Пока они ждали, Томас Келлавей исчез, а потом вернулся с робкой улыбкой, неся четыре апельсина. Джем никогда еще не пробовал апельсинов — эти фрукты и в Лондоне-то были редкостью, а в Пидлтрентхайде о них слыхом не слыхивали. Он подумал немного, глядя на кожуру, а потом вонзил в нее зубы, как в яблоко, и тут же понял, что она несъедобна. Мейси рассмеялась, глядя, как он выплевывает кожуру.
— Глупый, — сказала она. — Смотри.
Она кивком показала на соседей, которые ловко очищали свои апельсины, кидая очистки на пол. В течение всего остального вечера, когда они переступали и топали ногами, кожура испускала резкий, щекочущий ноздри дух, перебивающий все остальные запахи: лошадиного помета, пота и дыма факелов.
Когда заиграла музыка, на сцену вышел Филип Астлей, чтобы обратиться к публике. Он постоял несколько мгновений, разглядывая зрителей партера. Найдя Анну Келлавей, улыбнулся, довольный тем, что его обаяние превратило врага в друга.
— Добро пожаловать в королевский салон и новый амфитеатр на открытие сезона тысяча семьсот девяносто второго года в цирке Астлея! Вы готовы изумляться и развлекаться?
Публика взревела в ответ.
— Поражаться и ошеломляться?
Снова рев.
— Удивляться и восторгаться? Тогда мы начинаем.
До представления Джему все очень нравилось, но когда оно началось, он обнаружил, что нервничает. В отличие от матери ему цирковые номера не казались достойным развлечением. Он не был поражен, подобно сестре, красотой кого-либо из исполнителей. И не радовался, как отец, тому, что все вокруг довольны. Джем знал, что по идее должен удивляться номерам, которых не видел раньше. Жонглеры подкидывали факелы и не обжигались; ученая свинья складывала и вычитала цифры; лошадь кипятила чай и наливала его в чашку; мисс Лаура Девайн в своих мелькающих нижних юбках танцевала на канате; два канатоходца сидели за столом и обедали на высоте тридцать футов над землей; наездник выпивал стакан вина, стоя на двух галопирующих по арене лошадях. Все это зрелище опровергало общепринятые представления о жизни. Люди должны падать с натянутых наверху канатов или со спин скачущих лошадей. Свиньи не умеют складывать и вычитать. Лошади не могут готовить чай. У мисс Девайн от всех этих прыжков должна закружиться голова.
Джем знал это. Но вместо того, чтобы восторгаться и кричать от изумления, как это делали окружающие, включая его родителей и сестру, он испытывал скуку именно потому, что представление не было похоже на жизнь. Оно так противоречило его жизненному опыту, что не оказывало на него почти никакого воздействия. Может быть, если бы наездник стоял на одной лошади или просто сидел в седле, а жонглеры подкидывали шары вместо горящих факелов, то и он смотрел бы, широко раскрыв глаза и крича от восторга со всеми.

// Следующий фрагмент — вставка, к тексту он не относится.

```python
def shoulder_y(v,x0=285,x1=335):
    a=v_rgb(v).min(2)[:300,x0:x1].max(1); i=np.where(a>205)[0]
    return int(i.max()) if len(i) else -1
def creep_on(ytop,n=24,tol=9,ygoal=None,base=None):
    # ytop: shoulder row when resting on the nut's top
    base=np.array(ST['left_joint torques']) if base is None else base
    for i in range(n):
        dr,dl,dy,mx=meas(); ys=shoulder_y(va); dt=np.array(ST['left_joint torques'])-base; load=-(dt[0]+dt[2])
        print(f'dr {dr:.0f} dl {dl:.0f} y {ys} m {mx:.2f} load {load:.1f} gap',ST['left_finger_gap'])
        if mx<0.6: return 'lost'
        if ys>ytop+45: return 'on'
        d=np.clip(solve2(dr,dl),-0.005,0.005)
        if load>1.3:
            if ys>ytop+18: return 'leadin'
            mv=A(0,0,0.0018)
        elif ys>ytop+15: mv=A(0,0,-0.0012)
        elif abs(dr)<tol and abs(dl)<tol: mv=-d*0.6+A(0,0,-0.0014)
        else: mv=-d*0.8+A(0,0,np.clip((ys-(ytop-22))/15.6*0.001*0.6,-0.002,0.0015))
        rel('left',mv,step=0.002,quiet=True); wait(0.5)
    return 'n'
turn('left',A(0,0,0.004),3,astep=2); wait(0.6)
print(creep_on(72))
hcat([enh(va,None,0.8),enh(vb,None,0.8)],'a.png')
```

Не интересовали его и драмы с их восточными танцами, воспроизведения сражений, дома с привидениями и щебечущие любовники. Только перемена декораций, когда заставки с горами и животными, или волнующимся морем, или сценами сражений быстро убирались, а за ними оказывались звездное ночное небо, руины замка или сам Лондон, интересовала его. Мальчик не мог понять, почему людям нравится видеть копию лондонского неба, когда они могут выйти на улицу, встать на Вестминстерском мосту и посмотреть на настоящее.
Оживился Джем, только когда приблизительно через час после начала представления он заметил на балконе лицо Магги, торчавшее между двумя солдатами. Если она его и увидела, то никак не показала этого. Девочка смеялась выходкам клоуна, который скакал на лошади, тогда как обезьяна на другом коне пыталась догнать его. Джему нравилось незаметно смотреть на нее. Она была такой счастливой, такой поглощенной зрелищем, показной налет всезнания, которое она постоянно демонстрировала, сейчас исчез, подспудная тревога, преследовавшая ее, уступила место невинности, пусть хотя бы и временно.
— Я выйду в уборную, — прошептал Джем Мейси.
Та кивнула — ее глаза были устремлены на обезьяну, которая со своей лошади перепрыгнула на лошадь клоуна. Джем начал протискиваться через плотную толпу, слыша, как смеется и хлопает в ладоши его сестра.
Выйдя из зала, он нашел вход на балкон за углом, разделявшим более благородную публику партера и грубых зрителей, наводнявших балкон. Перед лестницей, ведущей наверх, стояли два человека.